Dans ce cadre, des « entreprises à but d’emploi », qui peuvent être créées sous forme associative, embauchent en contrat à durée indéterminée des personnes privées d’emploi depuis plus d’un an et domiciliés depuis au moins 6 mois dans l’un des territoires participant à l’expérimentation. En contrepartie, les pouvoirs publics (État, collectivités territoriales…) leur versent une aide financière annuelle.
Instaurée d’abord sur 10 territoires, cette expérimentation a été étendue à plus de 60 nouveaux territoires choisis par le ministère du Travail, du Plein Emploi et de l’Insertion après appel à candidatures.

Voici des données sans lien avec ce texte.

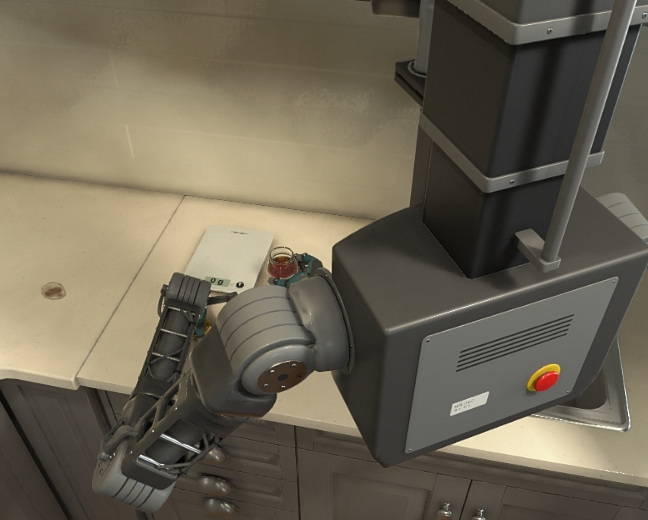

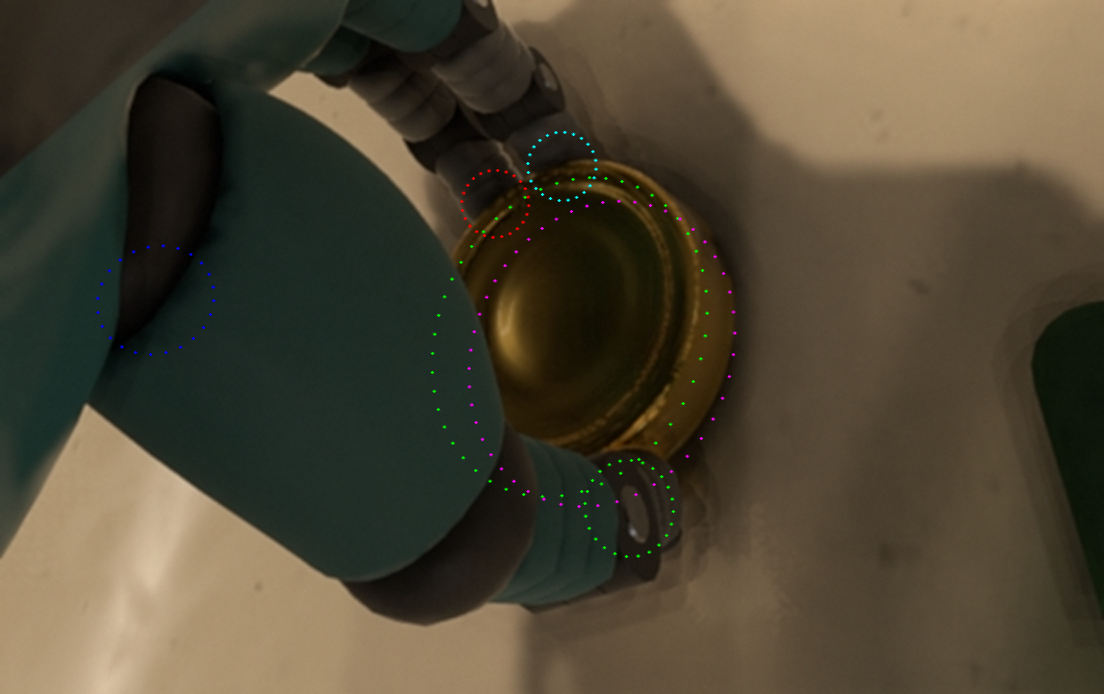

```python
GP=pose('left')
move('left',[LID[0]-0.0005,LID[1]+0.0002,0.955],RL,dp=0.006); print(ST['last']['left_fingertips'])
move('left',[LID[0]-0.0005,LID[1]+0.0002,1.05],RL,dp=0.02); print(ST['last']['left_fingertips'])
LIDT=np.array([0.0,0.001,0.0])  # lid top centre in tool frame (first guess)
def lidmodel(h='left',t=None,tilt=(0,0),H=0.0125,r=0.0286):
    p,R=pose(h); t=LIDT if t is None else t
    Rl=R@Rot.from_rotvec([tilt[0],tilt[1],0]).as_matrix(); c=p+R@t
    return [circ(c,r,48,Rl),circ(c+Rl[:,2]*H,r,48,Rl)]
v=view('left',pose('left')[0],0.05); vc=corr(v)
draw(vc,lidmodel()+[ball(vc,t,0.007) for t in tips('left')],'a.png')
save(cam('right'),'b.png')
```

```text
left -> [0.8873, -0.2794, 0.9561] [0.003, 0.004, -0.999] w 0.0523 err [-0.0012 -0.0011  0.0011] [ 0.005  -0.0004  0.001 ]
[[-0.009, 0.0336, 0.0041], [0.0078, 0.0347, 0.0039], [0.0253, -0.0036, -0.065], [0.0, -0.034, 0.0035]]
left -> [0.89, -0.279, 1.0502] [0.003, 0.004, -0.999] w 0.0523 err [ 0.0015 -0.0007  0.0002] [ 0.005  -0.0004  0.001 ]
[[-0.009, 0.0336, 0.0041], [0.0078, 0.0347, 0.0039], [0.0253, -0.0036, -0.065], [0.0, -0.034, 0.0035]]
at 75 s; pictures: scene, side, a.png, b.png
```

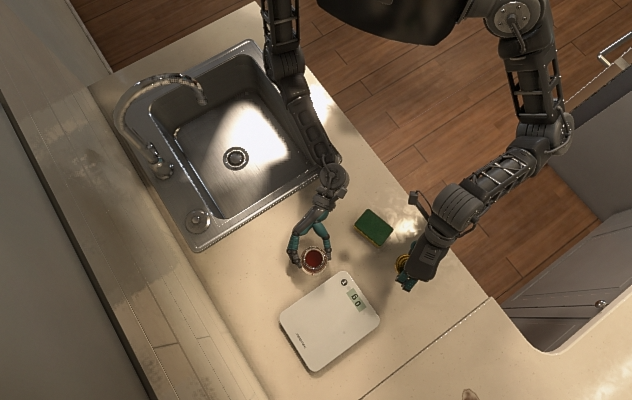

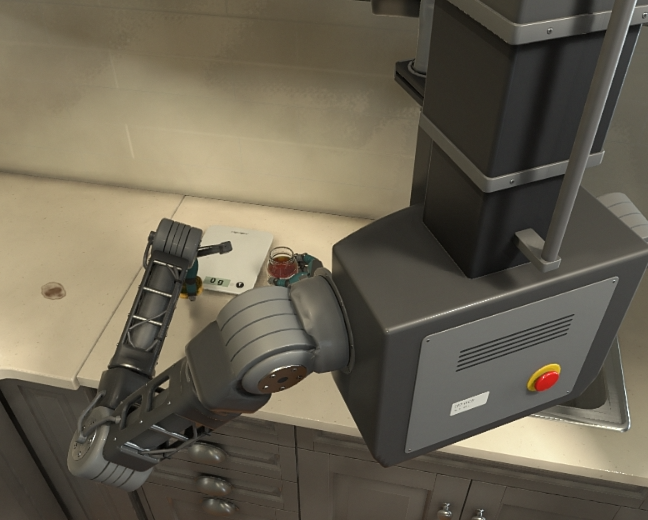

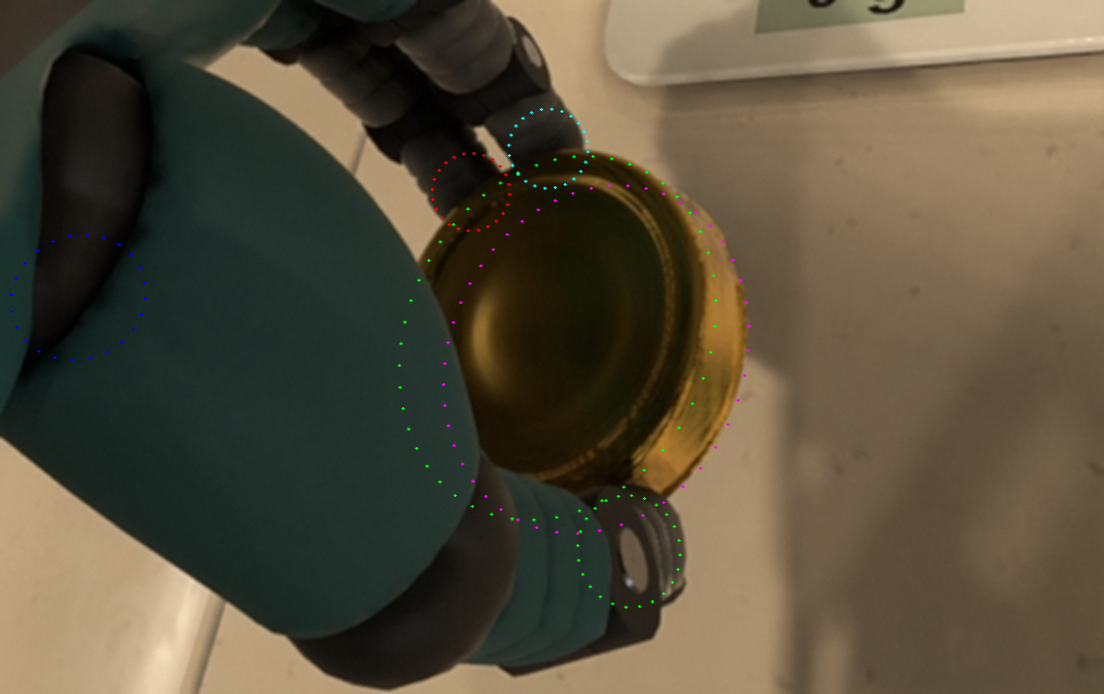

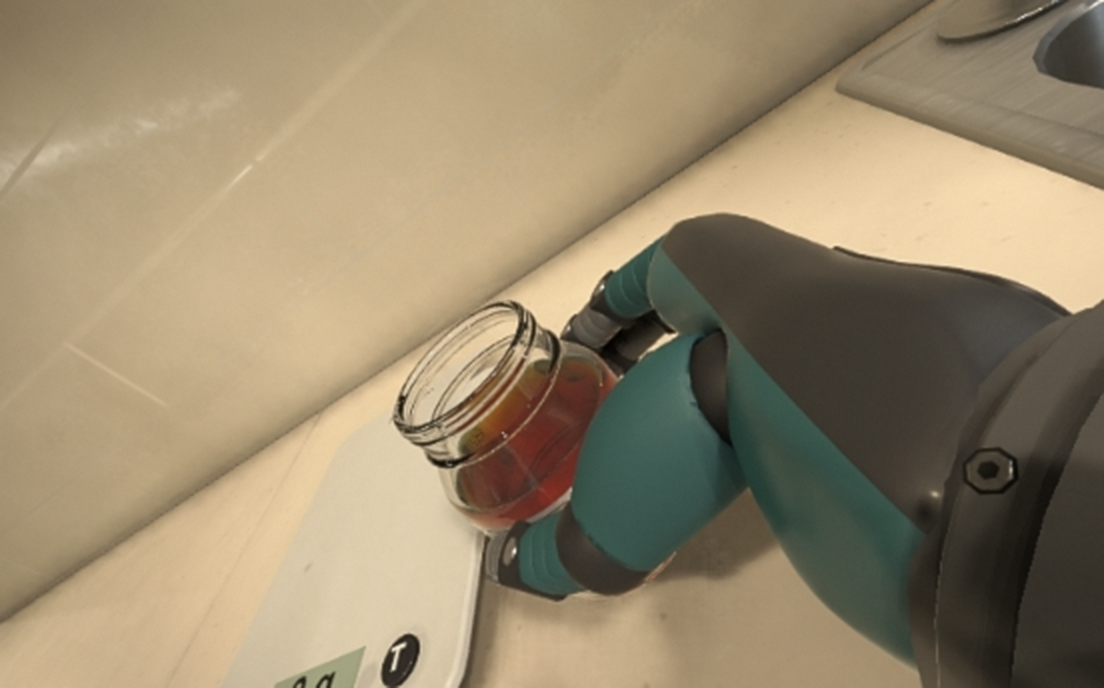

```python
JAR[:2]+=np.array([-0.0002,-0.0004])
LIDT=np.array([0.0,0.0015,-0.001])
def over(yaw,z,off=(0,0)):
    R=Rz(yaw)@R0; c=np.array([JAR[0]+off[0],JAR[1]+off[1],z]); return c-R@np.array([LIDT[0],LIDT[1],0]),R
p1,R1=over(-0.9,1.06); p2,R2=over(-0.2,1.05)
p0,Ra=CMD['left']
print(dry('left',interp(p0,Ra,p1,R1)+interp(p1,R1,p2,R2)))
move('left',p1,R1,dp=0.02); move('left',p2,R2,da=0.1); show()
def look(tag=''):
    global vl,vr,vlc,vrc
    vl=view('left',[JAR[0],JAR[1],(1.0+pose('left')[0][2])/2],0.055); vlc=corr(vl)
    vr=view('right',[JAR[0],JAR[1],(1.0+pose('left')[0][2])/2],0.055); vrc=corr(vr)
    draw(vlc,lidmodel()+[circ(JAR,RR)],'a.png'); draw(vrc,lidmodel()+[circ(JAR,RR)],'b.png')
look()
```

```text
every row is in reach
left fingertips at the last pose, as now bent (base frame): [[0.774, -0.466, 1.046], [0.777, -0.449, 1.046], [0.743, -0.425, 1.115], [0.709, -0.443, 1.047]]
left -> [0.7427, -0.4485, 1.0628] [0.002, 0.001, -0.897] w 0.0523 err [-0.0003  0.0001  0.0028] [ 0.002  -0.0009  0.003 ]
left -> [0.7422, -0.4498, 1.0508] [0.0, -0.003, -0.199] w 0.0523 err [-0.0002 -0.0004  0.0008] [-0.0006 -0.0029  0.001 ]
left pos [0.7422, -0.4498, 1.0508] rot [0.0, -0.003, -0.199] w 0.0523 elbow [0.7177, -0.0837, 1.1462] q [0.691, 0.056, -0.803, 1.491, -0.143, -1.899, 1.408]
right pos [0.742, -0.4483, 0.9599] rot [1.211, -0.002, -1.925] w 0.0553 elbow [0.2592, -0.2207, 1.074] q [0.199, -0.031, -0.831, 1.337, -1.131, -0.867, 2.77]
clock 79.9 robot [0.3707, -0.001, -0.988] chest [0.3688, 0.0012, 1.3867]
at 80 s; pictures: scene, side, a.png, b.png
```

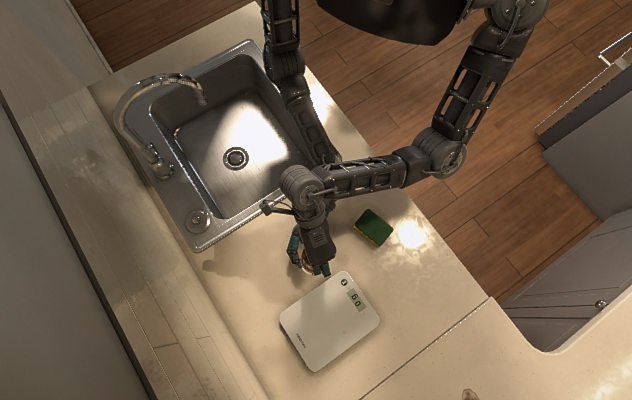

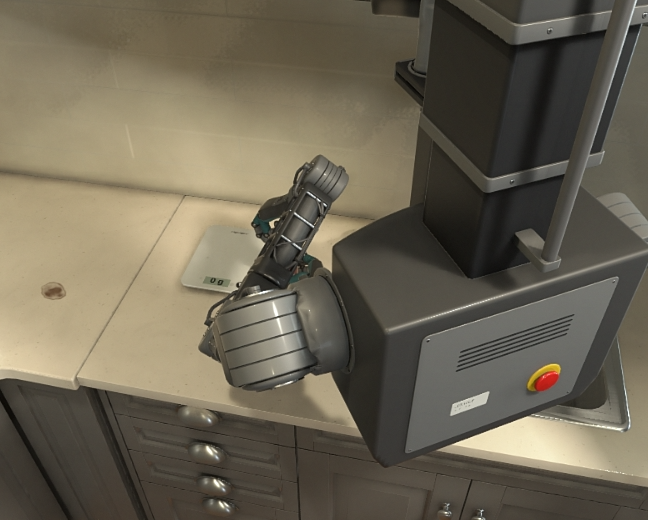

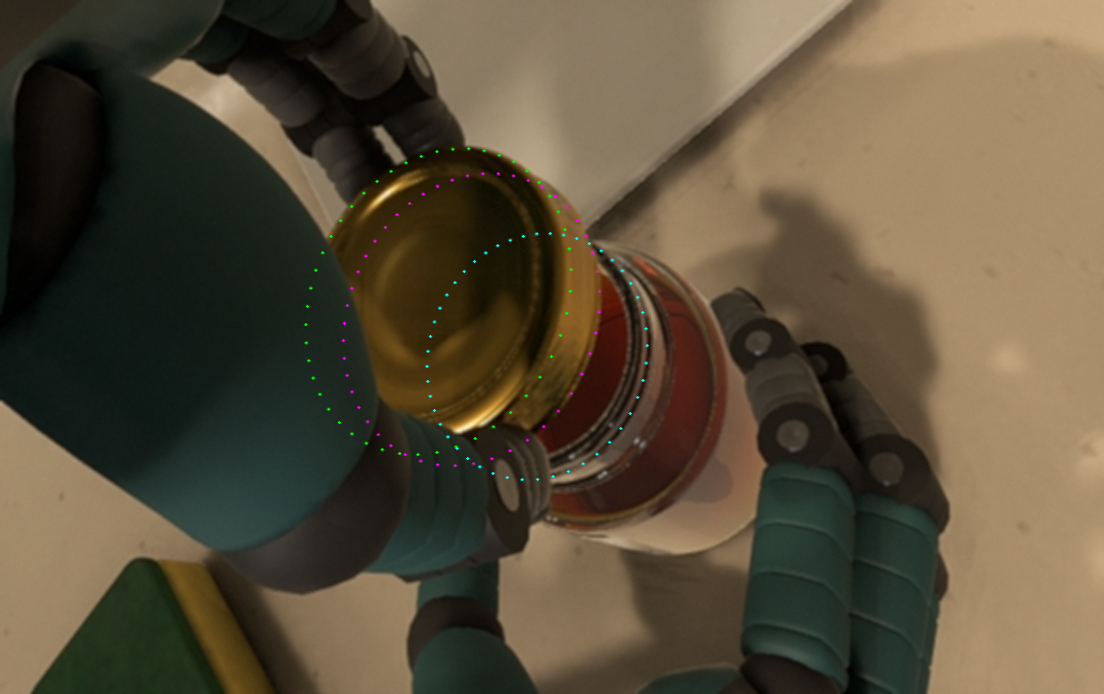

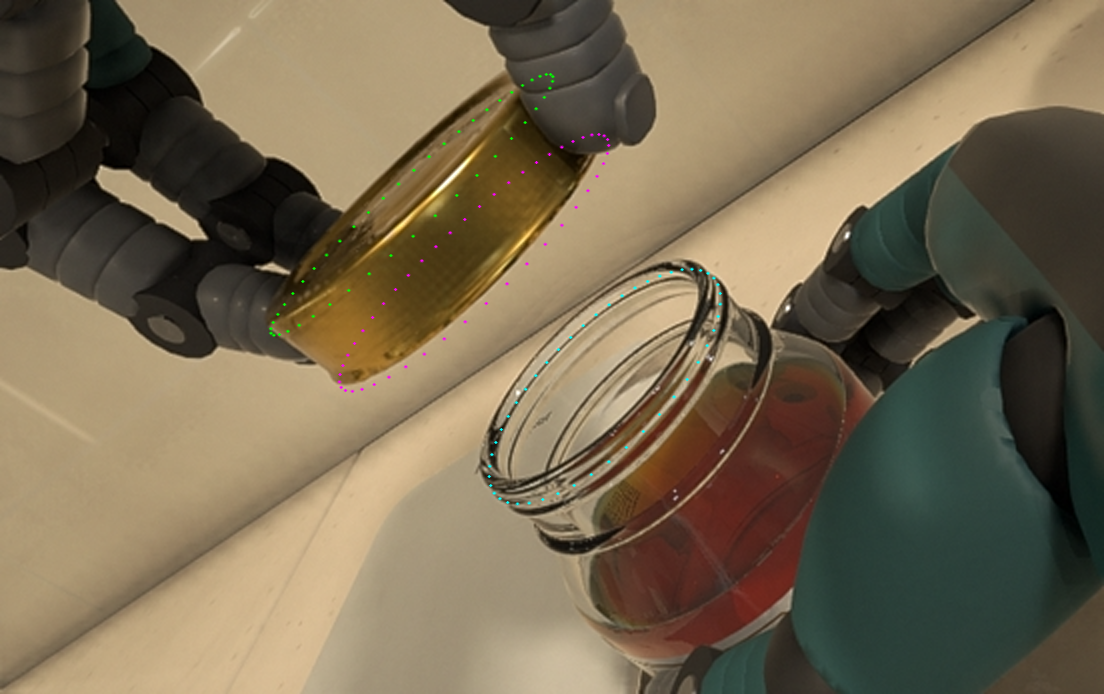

Et 8 nouveaux territoires viennent encore d’être habilités à ce titre, à savoir :- Jaunay-Marigny/Dissay (Vienne) ;- Bottière – Pin Sec et Nantes Est pour le Droit à l’Emploi (Loire-Atlantique) ;- Rives du Haut Allier (Haute-Loire) ;- Loireauxence (Loire-Atlantique) ;- Communauté de communes de Mimizan (Landes) ;- Rezé (Loire-Atlantique) ;- Grammont-Grenet-Voltaire-Lods (Sotteville-lès-Rouen/Rouen) (Seine-Maritime) ;- Plessé (Loire-Atlantique).
En chiffres : au 24 mars 2025, 86 entreprises à but d’emploi faisaient travailler 3 612 personnes sur 83 territoires.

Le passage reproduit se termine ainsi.